All you need is Red Bull


Moonlight Mission
We decided to go on a Moonlight Marathon. We climbed 800 meters from 8 pm to 9 am. It was a lot of fun climbing under full moon. We did a photo shoot as well. Al got really creative and pulled out some really wicked shots. most of them are long exposures. 

Gravity's Test was the third climb we did and was by far the wildest night climb we'd done. It took me a while to motivate myself to get on this icicle. I'm glad I did though.

At this moment in time I'm about to place my last screw and head for the finish. The only problem was that I accidently dropped my screw and was left with no other screw about 2 meters from my last placement and about 8 meters from the top.  I had no choice but to keep going and run it out. I remember getting in a certain zone that I don't see to often. If I were to fall from the top it wouldn't of been good. Luckily I held it together and made it safely. I'll always remember that 10 minutes of my life. 

January 16, 2008

Jay Smith and Kitty Calhoun




Kitty climbing Le Pissoir WI5

We've been climbing quite a bit with Jay and Kitty. Here we're in the Ice Park getting a little training done for future big routes. Kitty's climbing a nice long route right of  the upper bridge. 

Jay Smith on Mixed Emotions M6 WI6 5.9

Here's Jay on the second pitch of mixed emotions. A very thin rock and ice start. We were happy Jay was there to lead the whole thing cause it definitly took experience and balls to pull off what he did. He placed nuts, cams and pitons before even touching the ice. Once he got on the ice it wasn't over. Very technical thin ice all the way up to the first anchor, which was a combination of a piton, wire nut and a screw. I'm glad it was him and not me. But watching him in the zone was very inspiring and motivating to learn more about mix climbing and the techniques used to do so. Alain and I felt like we were on a Alpine route. Very cool route.

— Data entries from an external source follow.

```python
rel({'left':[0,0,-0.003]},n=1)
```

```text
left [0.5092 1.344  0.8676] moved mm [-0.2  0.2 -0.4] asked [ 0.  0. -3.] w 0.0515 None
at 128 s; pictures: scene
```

Ice Climbing under the stars

Gravitational Pull WI6


We climbed this route in the middle of the night which was a blast. I got to climb my first really hard pitch in the dark and Alain took some wicked photos as you can see. The funny thing was that i got about 25 meters up there and my head lamp fell off my helmet and I was about 2 meters above my last screw. I was left in the dark in an awkward but yet reasonably good position. I kept calm and place a screw in what I thought was good ice. It turned out it was cause I sat on it lit up a smoke and untied my rope , lowered it to Alain and then he tied my head lamp to the rope and sent it off to me .....I finished my smoke of course and took of for the summit.........

2008 Ouray ice Festival

Ines Papert of Germany came in 2nd overall and First female.

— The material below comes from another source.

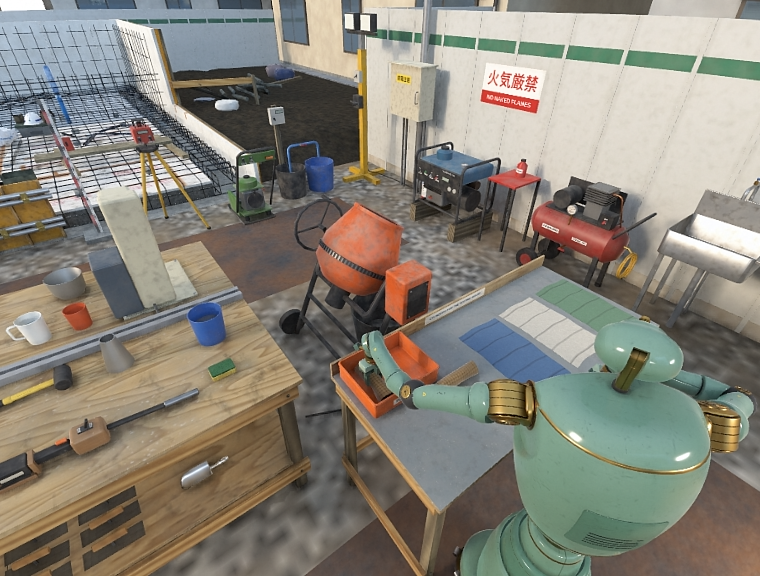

Winner of the comp - mens division - Jeff Mercier, Chamonix France

First Ascent of Gravity's Test WI6+, Calixte LeBlanc and Alain Denis

A 35 meter free hanging pillar. Over Hang to vertical climbing . As I looked at this wild piece of ice i thought to myself why do I climb?????????? I didn't really know what to tell myself so I just got my shit ready and climbed up. When I got to the top the feeling inside was more than clear. Nothing beets the feeling of success when it comes down to climbing.......
Here comes the pump fest.......
Here they are : Gravitational Pull WI6 on the left and Gravity's Test WI6+ on the right.
Cal having a sip of hot chocolate, before heading out to Gravity's Rainbow WI5 on the left.